Нам выходить через две станции. Я это помню и очень довольна собой. И вместе с тем гляжу, как в окне медленно тает мое полупрозрачное отражение. Вот бы и в жизни так: чем дальше заходит болезнь, тем призрачней становилось бы тело. Насколько удобней было бы – и легче для всех, включая меня! Мы бы тогда представляли, чего ждать, и буквально, и метафизически. Не знаю, есть ли в моих рассуждениях какой-нибудь смысл, но мне нравится, что я помню слово «метафизически».
Мама рядом с моим призрачным отражением читает газету, осторожно положив руку возле моей – как бы невзначай поддерживает связь. С другого бока сидит девушка с проколотой верхней губой. Я поворачиваюсь к соседке и смотрю на нее в упор. Пять металлических гвоздиков тускло блестят на бледной коже, подчеркивая идеальную линию губ. На девушке белая куртка из искусственного меха поверх темно-красной рубашки. Та расстегнута до середины, а в центре груди виднеется шрам – может быть, от операции на сердце. В каждой ямочке, где когда-то был стежок шва, сверкает крошечный драгоценный камушек. Я улыбаюсь.
Если девушка и чувствует на себе мой взгляд, то не обращает внимания. В ушах у нее наушники, в руках – растрепанная книжка, «Великий Гэтсби». Поезд стучит: тук-тук, тук-тук. Я не могу отвести глаз от соседки и думаю, почему она решила изуродовать то, что было красиво, и украсить то, что было уродливо.
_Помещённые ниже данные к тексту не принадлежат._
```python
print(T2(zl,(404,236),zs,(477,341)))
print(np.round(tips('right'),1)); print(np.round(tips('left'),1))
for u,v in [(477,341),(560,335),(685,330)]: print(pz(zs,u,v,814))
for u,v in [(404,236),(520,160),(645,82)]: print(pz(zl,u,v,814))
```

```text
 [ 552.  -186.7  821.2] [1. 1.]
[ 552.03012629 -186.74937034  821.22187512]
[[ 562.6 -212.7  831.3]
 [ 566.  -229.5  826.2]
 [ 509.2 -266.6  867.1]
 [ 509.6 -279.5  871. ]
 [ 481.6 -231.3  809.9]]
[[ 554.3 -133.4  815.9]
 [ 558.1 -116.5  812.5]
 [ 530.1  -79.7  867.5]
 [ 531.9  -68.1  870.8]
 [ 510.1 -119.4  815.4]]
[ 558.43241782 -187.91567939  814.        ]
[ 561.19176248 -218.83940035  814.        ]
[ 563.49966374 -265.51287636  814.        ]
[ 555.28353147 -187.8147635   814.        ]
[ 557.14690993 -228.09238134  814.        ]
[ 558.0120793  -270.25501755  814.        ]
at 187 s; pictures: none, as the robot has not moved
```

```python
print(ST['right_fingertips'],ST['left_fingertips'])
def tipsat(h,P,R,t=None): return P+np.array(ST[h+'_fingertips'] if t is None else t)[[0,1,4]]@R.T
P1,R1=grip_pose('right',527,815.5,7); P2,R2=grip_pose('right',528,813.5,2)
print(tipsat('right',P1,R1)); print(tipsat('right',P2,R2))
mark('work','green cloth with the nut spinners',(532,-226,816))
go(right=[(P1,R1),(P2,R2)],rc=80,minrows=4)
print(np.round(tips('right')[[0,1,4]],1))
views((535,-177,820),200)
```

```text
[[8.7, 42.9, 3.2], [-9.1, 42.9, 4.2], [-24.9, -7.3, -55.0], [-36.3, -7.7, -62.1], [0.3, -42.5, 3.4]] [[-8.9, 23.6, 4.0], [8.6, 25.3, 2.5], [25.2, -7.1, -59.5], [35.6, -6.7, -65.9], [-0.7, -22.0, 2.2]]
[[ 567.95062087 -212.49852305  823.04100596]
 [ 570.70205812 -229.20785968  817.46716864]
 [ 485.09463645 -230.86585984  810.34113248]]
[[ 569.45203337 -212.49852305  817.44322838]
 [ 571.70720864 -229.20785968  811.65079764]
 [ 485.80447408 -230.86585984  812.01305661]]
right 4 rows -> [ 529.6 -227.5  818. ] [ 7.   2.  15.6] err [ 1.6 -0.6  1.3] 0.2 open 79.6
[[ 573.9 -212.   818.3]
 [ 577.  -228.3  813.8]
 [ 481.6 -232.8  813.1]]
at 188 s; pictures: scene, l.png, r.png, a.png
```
Возможно, таково ее представление о равновесии.
Мама довольно резко шлепает меня по коленке.
– Боже, перестань на нее пялиться, у бедняжки из-за тебя будут комплексы, – говорит она громким шепотом.
– Она не против. – Я указываю на девушку, и та на секунду ловит мой взгляд. – Смотри, она хочет, чтобы на нее глядели. По-моему, это чудесно.
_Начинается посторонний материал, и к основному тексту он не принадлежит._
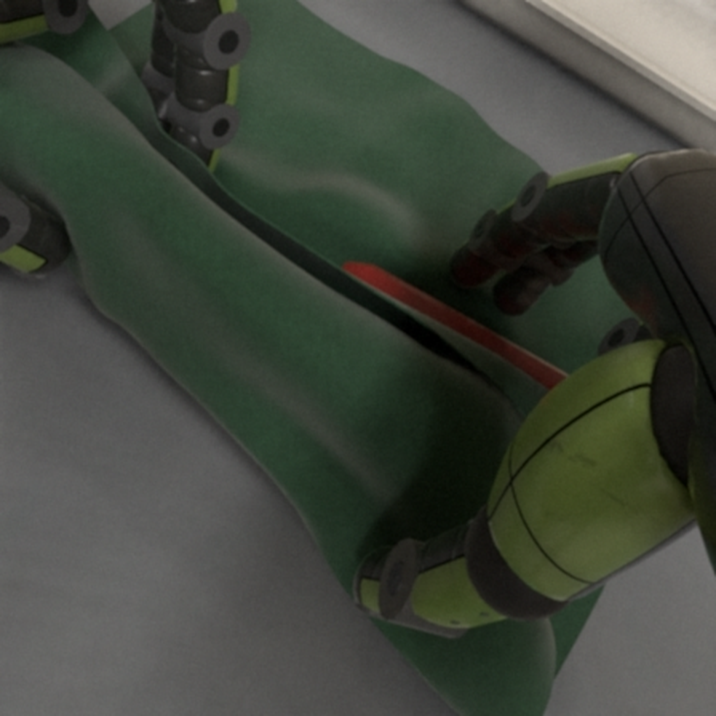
– Мы не в зоопарке, – шипит мама, хотя в вагоне шумно, а у девушки в наушниках гремит что-то очень громкое. Может, у них с Кэйтлин одни любимые группы? Может, они даже знакомы…
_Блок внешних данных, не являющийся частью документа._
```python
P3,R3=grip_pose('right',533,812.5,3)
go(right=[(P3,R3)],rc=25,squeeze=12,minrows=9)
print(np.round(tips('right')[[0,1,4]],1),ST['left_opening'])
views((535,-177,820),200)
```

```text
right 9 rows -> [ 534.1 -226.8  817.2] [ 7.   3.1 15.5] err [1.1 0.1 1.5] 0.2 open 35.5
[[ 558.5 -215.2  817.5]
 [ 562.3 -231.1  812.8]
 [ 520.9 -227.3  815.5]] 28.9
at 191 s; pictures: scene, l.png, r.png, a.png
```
– Что ты слушаешь? – Я хлопаю девушку по запястью. Она вынимает наушники.
– Простите, – говорит мама, однако не выдает мой диагноз.
– Все в порядке, – улыбается девушка. – Я не возражаю. «Темную материю». Знаете их?
– Сомневаюсь. Когда тебе сделали операцию?
Я протягиваю руку и на миг прикасаюсь пальцем к драгоценному гвоздику.
– Клэр! – Мама хватает меня за плечо. Я отмахиваюсь.
Девушка опять улыбается.
– Четыре года назад.
– Мне нравятся камушки на шраме. А пирсинг на губе – не очень. Ты симпатичная, а они все портят.
Девушка кивает.
– Вот и мама так говорит.
Моей маме тоже есть что сказать.
– Простите. Мы выходим на следующей станции.
– Все в порядке. – Девушка прыскает со смеху. – Дело не в переходном возрасте. Это мое лицо и мое тело. Я так заявляю о своей жизни, о том, как хочу ее прожить.
– Ты сейчас так думаешь, – говорю я. – Видишь эту женщину? Она когда-то была хиппи, танцевала голая под кислотой. А теперь носит поддерживающие колготки и слушает по радио мыльную оперу.
Девушка округляет глаза и хихикает, прячась за книгой.
– А у нее ранняя стадия болезни Альцгеймера, – парирует мама. Карта, прямо скажем, козырная. Мы подъезжаем к станции, и мама выводит меня из вагона, словно непослушного ребенка. Я машу девушке на прощание, она машет в ответ. Последний раз блестят гвоздики на губе, и поезд исчезает в тоннеле. Я бы тоже не прочь украсить так свои шрамы, да только все они – у меня в голове. Может, вставлю пункт в завещание: когда мой мозг раскромсают, пусть добавят в формальдегид стразов.
* * *
Мама знает дорогу. Во всяком случае, у нее есть карта. Очевидно, это где-то недалеко от станции, поэтому я позволяю взять себя за руку, словно школьница. Мы медленно мокнем под моросящим дождем и направляемся к месту, которое мама называет секретариатом литературной кафедры Университетского колледжа Лондона.
– Когда войдем, предоставь дело мне и не встревай, – предупреждает мама.